Es könnte seine letzte große Dienstreise sein. In der Nacht kam Kanzler Olaf Scholz (66, SPD) beim G20-Gipfel in Rio an. In Brasiliens Metropole treffen sich die Staats- und Regierungschefs der 20 wichtigsten Industrie und Schwellenländer.
An seiner Seite, der wichtigste Mensch in seinem Leben: Ehefrau Britta Ernst (63). Die hatte ihren Olaf zwar in den drei Jahren Amtszeit immer mal wieder begleitet z. B. (New York, Japan), aber es ist ihr erster G20-Gipfel – und möglicherweise sein letzter.
Auf der Weltbühne ist Scholz, der nach dem Ampel-Aus keine Mehrheit mehr hat, immer noch ganz normal Kanzler:
► Er telefonierte nach dessen Wahlsieg mit dem künftigen US-Präsidenten Donald Trump (78)
► Er übernahm in Absprache mit Frankreich, Großbritannien und USA die erste direkte Kontaktaufnahme des Westens mit Russlands Kriegstreiber Wladimir Putin (72).
► Er trifft am Rande des G20-Gipfels Chinas Präsidenten Xi Jinping (71) zum Vieraugengespräch.
Während das Kanzlergeschäft international weiterläuft, brodelt es zu Hause.

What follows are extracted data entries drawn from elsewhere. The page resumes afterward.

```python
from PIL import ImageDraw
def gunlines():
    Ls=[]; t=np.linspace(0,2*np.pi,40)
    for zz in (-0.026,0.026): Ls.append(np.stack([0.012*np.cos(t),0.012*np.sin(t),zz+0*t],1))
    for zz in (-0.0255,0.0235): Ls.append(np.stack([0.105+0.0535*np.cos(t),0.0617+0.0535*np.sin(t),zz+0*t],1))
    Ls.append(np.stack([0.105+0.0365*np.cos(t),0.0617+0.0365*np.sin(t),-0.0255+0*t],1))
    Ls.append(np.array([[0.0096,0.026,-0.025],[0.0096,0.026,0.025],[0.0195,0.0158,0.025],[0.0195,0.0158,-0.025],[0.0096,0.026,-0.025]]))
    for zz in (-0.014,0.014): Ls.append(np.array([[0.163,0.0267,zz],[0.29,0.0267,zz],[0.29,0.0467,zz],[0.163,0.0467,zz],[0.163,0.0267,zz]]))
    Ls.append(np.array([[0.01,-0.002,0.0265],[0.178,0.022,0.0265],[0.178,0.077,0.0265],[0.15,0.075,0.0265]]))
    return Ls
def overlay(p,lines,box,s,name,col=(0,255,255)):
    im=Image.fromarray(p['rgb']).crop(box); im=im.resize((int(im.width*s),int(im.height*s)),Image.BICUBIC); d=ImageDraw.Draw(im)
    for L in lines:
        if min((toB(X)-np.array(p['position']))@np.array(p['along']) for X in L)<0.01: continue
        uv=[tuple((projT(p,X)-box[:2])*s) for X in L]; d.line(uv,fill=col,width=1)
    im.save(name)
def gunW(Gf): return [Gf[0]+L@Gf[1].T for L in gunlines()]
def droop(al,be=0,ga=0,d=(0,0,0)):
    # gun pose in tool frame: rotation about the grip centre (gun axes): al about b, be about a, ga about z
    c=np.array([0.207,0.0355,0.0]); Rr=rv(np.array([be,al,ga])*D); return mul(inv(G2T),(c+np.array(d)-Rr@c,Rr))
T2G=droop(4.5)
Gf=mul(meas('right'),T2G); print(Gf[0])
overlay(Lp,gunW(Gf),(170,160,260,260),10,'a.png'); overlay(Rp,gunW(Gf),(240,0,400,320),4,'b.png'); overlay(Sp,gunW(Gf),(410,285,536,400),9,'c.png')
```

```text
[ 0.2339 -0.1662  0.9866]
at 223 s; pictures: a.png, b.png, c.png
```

In der SPD melden sich immer mehr zu Wort, die nicht mit Scholz, sondern mit dem beliebten Kanzlerkandidaten Boris Pistorius als Kanzlerkandidaten in die vorgezogene Bundestagswahl am 23. Februar ziehen wollen.
Bei einem vertraulichen Treffen der konservativen SPD-Angeordneten sprachen sich zwei Parlamentarier aus Rheinland-Pfalz lautstark für Pistorius aus. Und Ex-SPD-Chef Franz Müntefering hält Scholz nicht für gesetzt.
Aber: Die Parteispitze steht bislang hinter Scholz, hält ihn für den Kandidaten, der den Unionskanzlerkandidaten Friedrich Merz (69) bei Themen wie Rente und Löhne am besten stellen kann.
In der SPD-Parteizentrale planen sie aktuell die auf Scholz zugeschnittene Kampagne. Dabei soll das Wort und eine zentrale Rolle spielen. Konkret: Die SPD will klar machen, dass es nur mit ihr stabile Renten und eine starke Bundeswehr gebe. Dass Themen wie Familienförderung und Wirtschaftshilfe nicht gegeneinander ausgespielt werden dürften.
Offene Frage: Trauen die SPD-Mitglieder ihrem Kanzler wirklich noch zu, diese Strategie im Wahlkampf erfolgreich zu vertreten?
Die Parteiführung zumindest bekommt die Debatte um den Kandidatentausch gerade nicht ausgetreten. Zwar hat sich bislang nur die dritte bis fünfte Reihe gegen Scholz geäußert, aber die mächtigen Ministerpräsidenten sind auffällig still.
Und noch hat der SPD-Vorstandstand KEINEN Beschluss gefällt für den Kanzlerkandidaten Scholz. Am Montag, wenn Scholz in Rio ist, tagen die Gremien nicht. Die nächste reguläre Sitzung ist am 25. November.
Am Mittwoch kehrt Scholz aus Rio zurück. Dann führt wohl kein Weg daran vorbei, dass sich der Noch-Kanzler und sein Parteichef Lars Klingbeil (Hauptstratege des SPD-Wahlkampfs) sich tief in die Augen schauen. Sie müssen klären: Ziehen wir trotz des Grollens in der Partei durch? Oder ist ein geordneter Wechsel zum Kandidaten Pistorius besser?
Klar ist: Die Hängepartie muss zügig geklärt werden. Am 30. November versammelt sich die SPD zur „Wahlsieg-Konferenz“. Da soll auch der Kanzlerkandidat eine große Rede halten.